I might send them there, over my dead body.

twinklytroll Mon 22-Aug-11 18:19:20

I would not, mainly because the creationists I know - and I know quite a few - have views on sexuality , social issues and attitudes to other faiths that I would find very difficult

twinklytroll Mon 22-Aug-11 18:20:09

free range if you asked them nicely they may be able to resurrect your dead body.

LynetteScavo Mon 22-Aug-11 18:22:59

I agree with seeker.

If the school was fantastic I would send my DC there.

My 12 year old has managed to survive two Catholic schools, and a confirmation without believing in God. hmm

twinklytroll Mon 22-Aug-11 18:29:23

That is a fair point Lynette and seeker, where is this school?

beckybrastraps Mon 22-Aug-11 18:35:30

Pretty certain it will teach about natural selection in Science. My understanding is that 'creationist' schools in the UK teach about natural selection in Science lessons and creationism in RE.

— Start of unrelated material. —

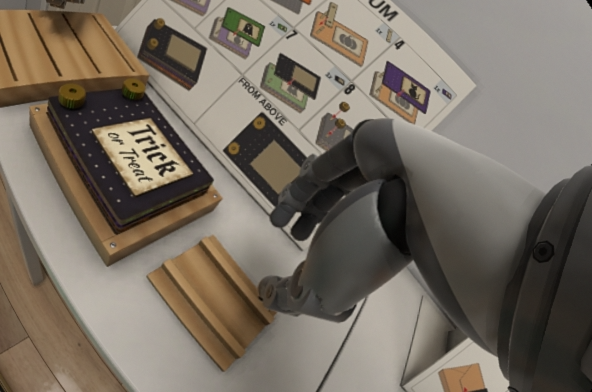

One of my colleagues is a creationist Physics teacher. He teaches what he is supposed to teach, which is Physics, and that is not affected by his own religious beliefs (although we have cracking conversations in the staff room!). Parents would also be unaware of his beliefs, and therefore presumably unperturbed that he is teaching their children about the evidence for the Big Bang theory, for example.

beckybrastraps Mon 22-Aug-11 18:44:55

Made me think of this...

TalkinPeace2 Mon 22-Aug-11 19:40:59

en.wikipedia.org/wiki/Emmanuel_Schools_Foundation
www.emmanuelctc.org.uk/emmanuelcollege/emmanuelcollege/
www.emmanuelctc.org.uk/thekingsacademy/thekingsacademy/
www.emmanuelctc.org.uk/trinityacademy/trinityacademy/
www.bedeacademy.org.uk/bedeacademy/bedeacademy/

They are real
they are scary
they are Tony Bliar's ideal "Faith Schools"
They are state funded
BE AFRAID

TalkinPeace2 Mon 22-Aug-11 19:42:14

And just to be up to date
www.emmanuelschools.org/thefoundation/news/article.php?id=3923

kakapo Mon 22-Aug-11 20:26:36

but lynette, the school cannot be excellent if it is teaching something that has no evidence as fact - the scientific method has completely bypassed them!

TalkinPeace2 Mon 22-Aug-11 20:37:29

kakapo
look up the OFSTED reports of any othe four schools (you can put their names into the BBC or OFSTED if you do not trust Wikipedia)
they get excellent because they tick the right boxes
and there has been no political will to admit that state funded Faith Schools are a recipe for social dysfunction

LynetteScavo Mon 22-Aug-11 21:01:20

I personally wish they would stop opening up new faith schools.

Isn't England a CofE country? Why are schools, which aren't CofE, state funded at all?